The remarks on the treatment of insane patients are particularly interesting and highly practical. Employment and conciliation are the grand moral remedies, in the absence of which there seems to be small benefit from physic. At Hanwell, the author writes, "454 out of 610 are regularly at work; and many of them at trades, with which they were totally unacquainted until they were taught them at the institution." Whilst alluding to this subject, we cannot resist copying the following striking instance of ignorant prejudice and opposition to beneficial changes. - "When the system [that of agreeable employment] was commenced by myself and my wife, on the opening of the Asylum for the West Riding of Yorkshire, at Wakefield, so great was the prejudice against it, that it was seriously proposed, that no patient should be allowed to work in the grounds outside the walls without being chained to a keeper. Another suggestion was, that a corner of the garden should be allotted for their labour, and that they should dig it over and over again all the year round. The kind feeling and good sense of the people in the neighbourhood soon overcame these prejudices." (Page 8.) The author afterwards dwells particularly upon the silly practice of depriving patients of all customary enjoyments, and condemning them to brood

over their morbid sensations in disgust and ennui, in solitude, or in society that is hateful to them. He forcibly points out the melancholy situation of persons of birth and education, previously accustomed to refined society, but doomed in Asylums to spend their lives in company only with coarse and ignorant keepers, who are perhaps also brutal and tyrannical. And he asks whether it is to be expected, that a mode of treatment, so injurious even to a sane mind, "should tend to restore a diseased one?" "In a well-regulated institution," the author writes, "every means ought to be invented for calling into exercise as many of the mental faculties as remain capable of employment.
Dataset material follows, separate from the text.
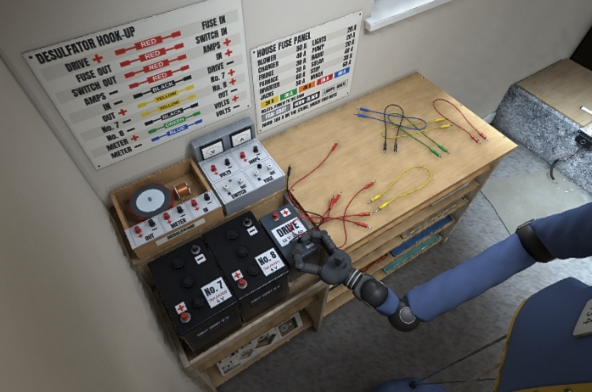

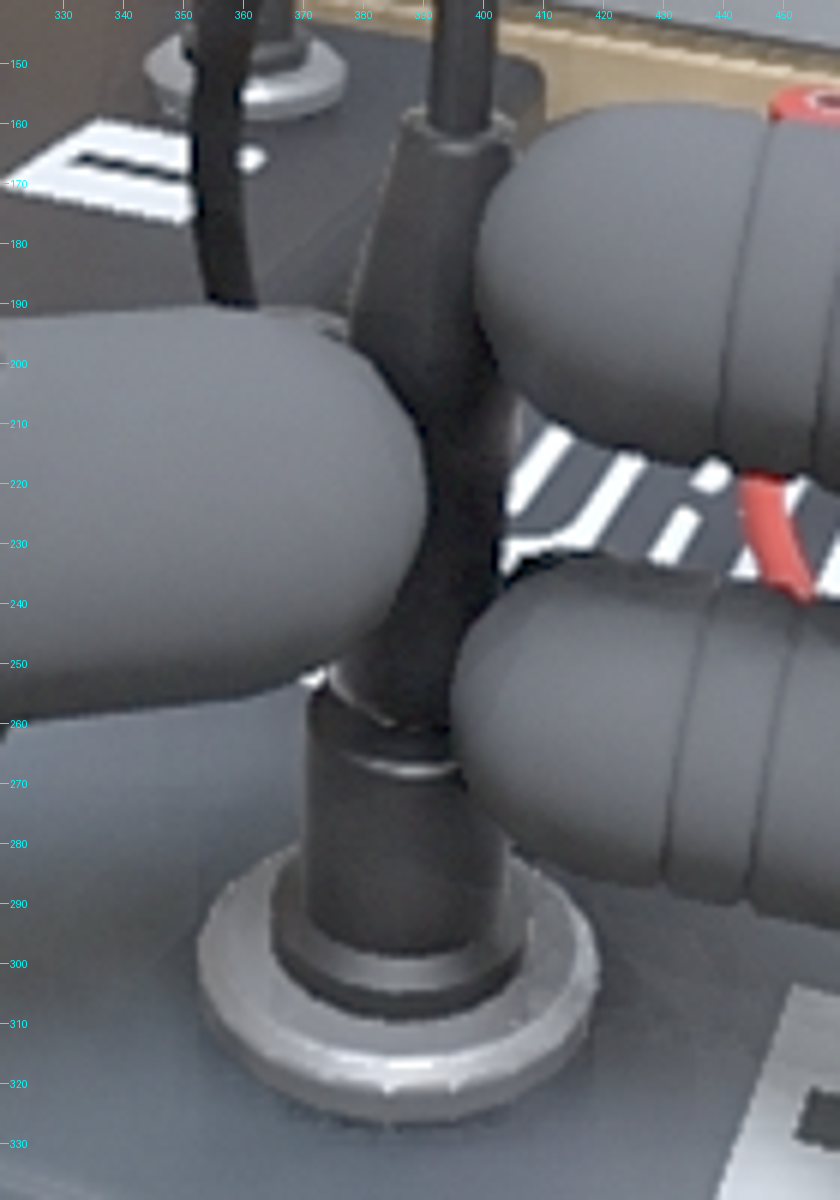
We must remember, that the happiness of man, whatever be his situation in life, consists in the proper and harmonious exercise of all his powers, moral, mental, and physical. Insanity, brought on from moral causes, is the result of too great and partial exercise of some of the feelings or faculties; the patient therefore ought to be surrounded with objects calculated to attract attention, and to divert the mind from the contemplation of its sufferings." Unfortunately, the greater number of keepers of Asylums- we cannot give such men a better name are still ignorant of Phrenology, which, above all other means, would enable them to know, to distinguish, and to call into due and regular activity, all the moral or mental powers.

But on this subject we must express some disappointment, felt on reading the treatise of Sir William, valuable as it is in other respects. In his certificate to the British Government, of the utility of Phrenology, Sir William wrote, "If it was necessary, I could mention a great variety of cases in the treatment of which I have found the little knowledge I possess of this interesting science of the greatest utility." Bearing this in recollection, we expected to find Sir William speaking of insanity more directly and explicitly as a phrenologist, and pointing out the applications of phrenological knowledge, both in explaining the causes of insanity, and in directing the treatment of the patients. Two instances, indeed, have been given under our head of "Cases," in the present Number. We see also that there is much more in this volume which the author could scarcely have arrived at without the aid of Phrenology. But many of his readers will not see this; and suggestions which we, as phrenologists, can see to be sound and philosophical, they will regard as mere opinions or sensible-looking speculations; and they will blunder in attempting to apply the suggestions in practice, because they will lack the understanding of the principles upon which they depend. Besides this, what an amount of evidence in support of Phrenology might Sir

William's experience have enabled him to adduce, which could not have been out of place in a work on insanity! We must not, however, lead our own readers to suppose that Sir William has feared to express his conviction of the practical value of Phrenology. On the contrary, the following recom mendation will show them the opinion entertained of this science, and of its applications to the treatment of the insane, by a physician of long experience, and whose admirable management of the Asylum at Hanwell has justly procured for him the highest reputation:

"In connexion with insanity I should strongly recommend the study of Phrenology; the tendency which it gives carefully to note, and the facility with which it enables us easily to distinguish variations in conduct, which, though minute, and apparently of little consequence, are, in reality, the marks of important changes of action in the brain, would alone be sufficient to recommend it to our most serious attention. But I have no hesitation in saying, that in addition to its being indirectly useful, in thus helping us to a more accurate acquaintance with the state of the patient, it may be applied directly to most valuable purposes. One instance of its use has already been detailed: I could mention others, where the mere examination of the head, without any previous knowledge or information whatever as to the habits of the patient, has suggested the trial of a particular course of moral treatment, which subsequent events have fully proved to be correct. Nor will this be a matter of surprise, when we remember that those organs, through the actions of which the grand distinctions of character are produced, form large masses of brain, and that to distinguish their relative size and natural operation, it is not necessary to have recourse to callipers, or to determine their extent to a hair's breadth. A single glance will show, to a person in the habit of observing, whether the formation of the head indicates a naturally bold and passionate, or a timid and retiring man; will enable us to distinguish between one highly gifted with the intellectual and nobler faculties, and consequently proportionally responsible for their active and continued employment, with direct reference to the glory of God, — and his neighbour, less liberally endowed, who has to struggle against a constitutional tendency towards mere animal gratification." (Page 255-6.)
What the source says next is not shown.